A few quirks worth knowing
The “how many Rs are in strawberry” stumper exists largely because of tokenization. The model doesn’t see individual letters, it sees two or three sub-word chunks, so counting a specific letter means reasoning about something it can’t directly see.
Numbers tokenize inconsistently, which is part of why LLMs historically fumble arithmetic on long figures. Some tokenizers turn 380 into one token but split 3801 into 380 plus 1. That’s pattern-matching over chunks that don’t line up with place value, not digit-by-digit math.
Leading whitespace is invisible but never free. "Hello" and " Hello" are different tokens in most BPE tokenizers, so a stray leading space from a copy-paste quietly inflates your token count.
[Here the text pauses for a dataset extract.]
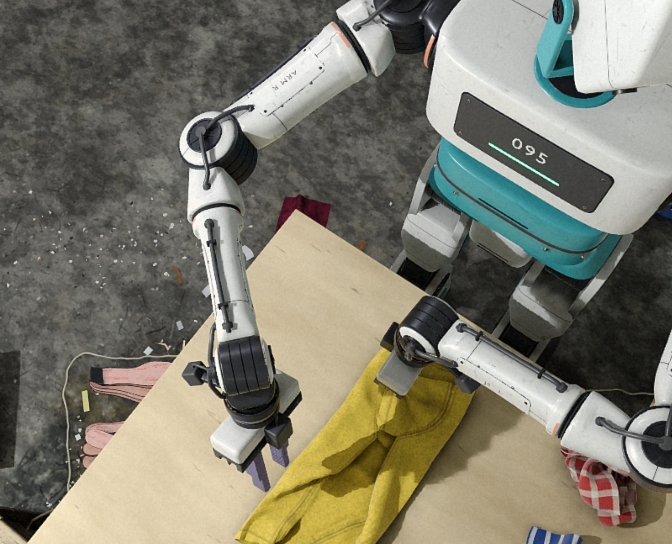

Non-English text usually costs more, since training data skews English. The same sentence in Hindi or Korean can take two to three times as many tokens as its English equivalent, a real latency and cost tax that rarely shows up in an English-speaking team’s testing.
The takeaway
A token is whatever the tokenizer decided to chunk your text into, and every provider trained a different tokenizer with different opinions about what deserves a shortcut. This mechanism is the actual fuel these models run on, and hopefully you now have a better sense of what’s in the tank: why the same prompt costs differently across models, why context windows don’t map cleanly to word counts, why non-English and code-heavy text costs more, and why counting Claude tokens with tiktoken gives you the wrong number every time.
When it actually matters, count with the real tokenizer for the specific model you’re calling. Not a guess, and not a rule of thumb from a blog post.